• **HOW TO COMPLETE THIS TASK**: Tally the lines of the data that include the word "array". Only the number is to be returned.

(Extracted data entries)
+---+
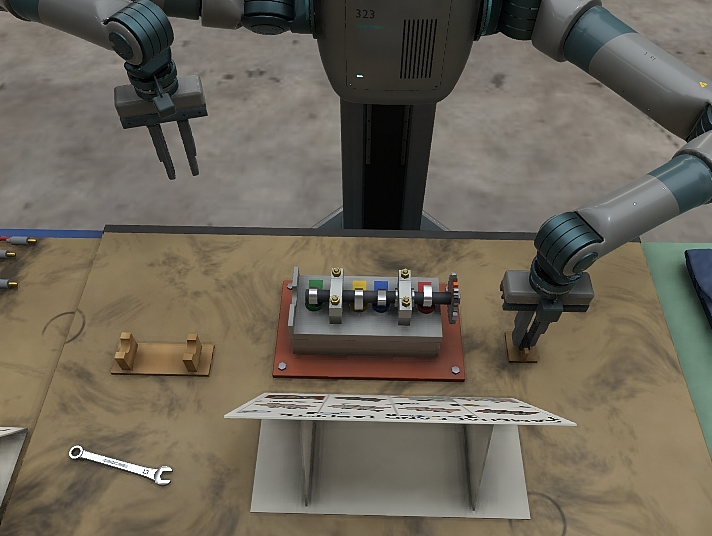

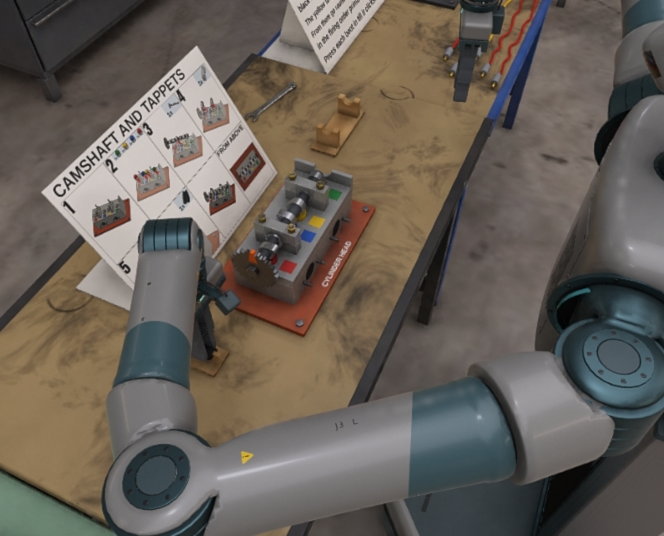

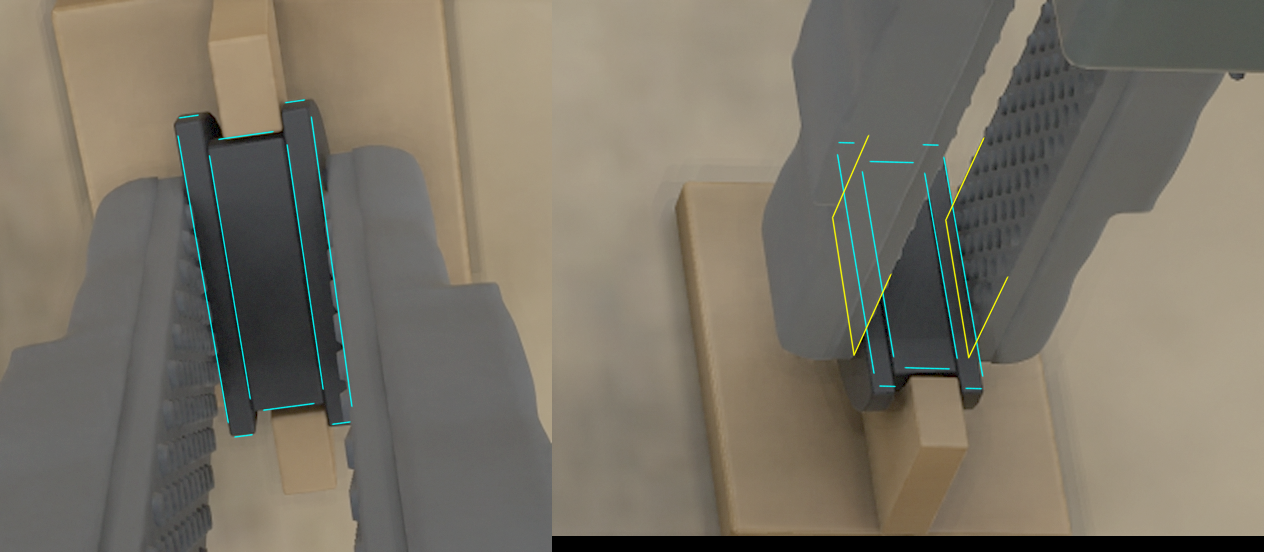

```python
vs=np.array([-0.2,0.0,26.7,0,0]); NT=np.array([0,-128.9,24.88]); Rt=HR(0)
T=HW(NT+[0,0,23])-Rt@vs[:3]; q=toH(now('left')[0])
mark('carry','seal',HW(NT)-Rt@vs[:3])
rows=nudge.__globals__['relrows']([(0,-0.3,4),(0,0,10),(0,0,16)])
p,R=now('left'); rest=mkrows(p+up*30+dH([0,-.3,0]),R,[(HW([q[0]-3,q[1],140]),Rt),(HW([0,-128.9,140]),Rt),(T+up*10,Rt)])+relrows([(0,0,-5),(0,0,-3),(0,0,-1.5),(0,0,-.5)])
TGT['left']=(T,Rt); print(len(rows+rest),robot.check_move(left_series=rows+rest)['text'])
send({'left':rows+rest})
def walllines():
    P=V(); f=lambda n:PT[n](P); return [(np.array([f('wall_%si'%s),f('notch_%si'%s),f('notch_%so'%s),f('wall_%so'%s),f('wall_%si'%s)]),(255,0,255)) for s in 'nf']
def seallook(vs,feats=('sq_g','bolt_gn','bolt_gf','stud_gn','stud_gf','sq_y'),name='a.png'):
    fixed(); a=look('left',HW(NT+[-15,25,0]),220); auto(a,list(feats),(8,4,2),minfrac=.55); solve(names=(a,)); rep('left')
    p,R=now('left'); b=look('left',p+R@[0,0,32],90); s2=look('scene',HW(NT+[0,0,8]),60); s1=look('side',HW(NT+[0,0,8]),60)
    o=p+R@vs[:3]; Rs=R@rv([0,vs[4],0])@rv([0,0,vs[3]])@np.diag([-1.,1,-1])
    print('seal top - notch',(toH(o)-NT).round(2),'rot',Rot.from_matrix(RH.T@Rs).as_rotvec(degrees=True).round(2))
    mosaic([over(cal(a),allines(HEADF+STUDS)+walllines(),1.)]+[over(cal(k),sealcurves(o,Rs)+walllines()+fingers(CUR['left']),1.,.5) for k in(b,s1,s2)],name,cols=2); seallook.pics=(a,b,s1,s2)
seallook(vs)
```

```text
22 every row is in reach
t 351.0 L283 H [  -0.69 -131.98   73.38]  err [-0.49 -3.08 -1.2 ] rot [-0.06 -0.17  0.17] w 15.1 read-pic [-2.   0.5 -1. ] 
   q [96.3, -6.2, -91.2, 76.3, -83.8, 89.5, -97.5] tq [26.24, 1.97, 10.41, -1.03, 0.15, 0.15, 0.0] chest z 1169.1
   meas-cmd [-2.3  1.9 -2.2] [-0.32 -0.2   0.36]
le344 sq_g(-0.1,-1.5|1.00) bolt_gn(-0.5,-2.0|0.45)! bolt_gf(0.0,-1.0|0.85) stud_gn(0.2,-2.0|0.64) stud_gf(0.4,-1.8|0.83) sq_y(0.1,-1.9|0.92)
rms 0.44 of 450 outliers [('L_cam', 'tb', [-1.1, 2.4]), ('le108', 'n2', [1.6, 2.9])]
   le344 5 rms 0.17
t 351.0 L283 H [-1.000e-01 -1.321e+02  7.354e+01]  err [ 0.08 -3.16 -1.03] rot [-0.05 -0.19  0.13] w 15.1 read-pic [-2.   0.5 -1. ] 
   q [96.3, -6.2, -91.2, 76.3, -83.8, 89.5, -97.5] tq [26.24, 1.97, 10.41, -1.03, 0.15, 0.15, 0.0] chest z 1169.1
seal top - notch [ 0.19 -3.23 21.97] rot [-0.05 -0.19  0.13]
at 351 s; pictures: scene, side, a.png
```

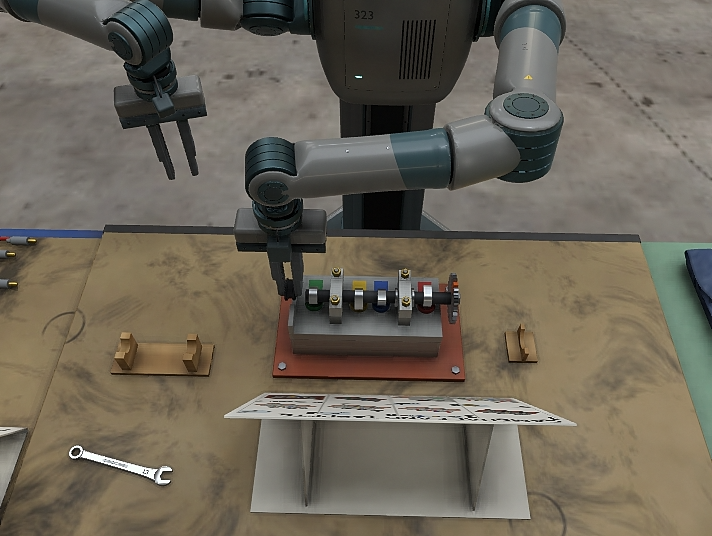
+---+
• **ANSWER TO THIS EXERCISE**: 2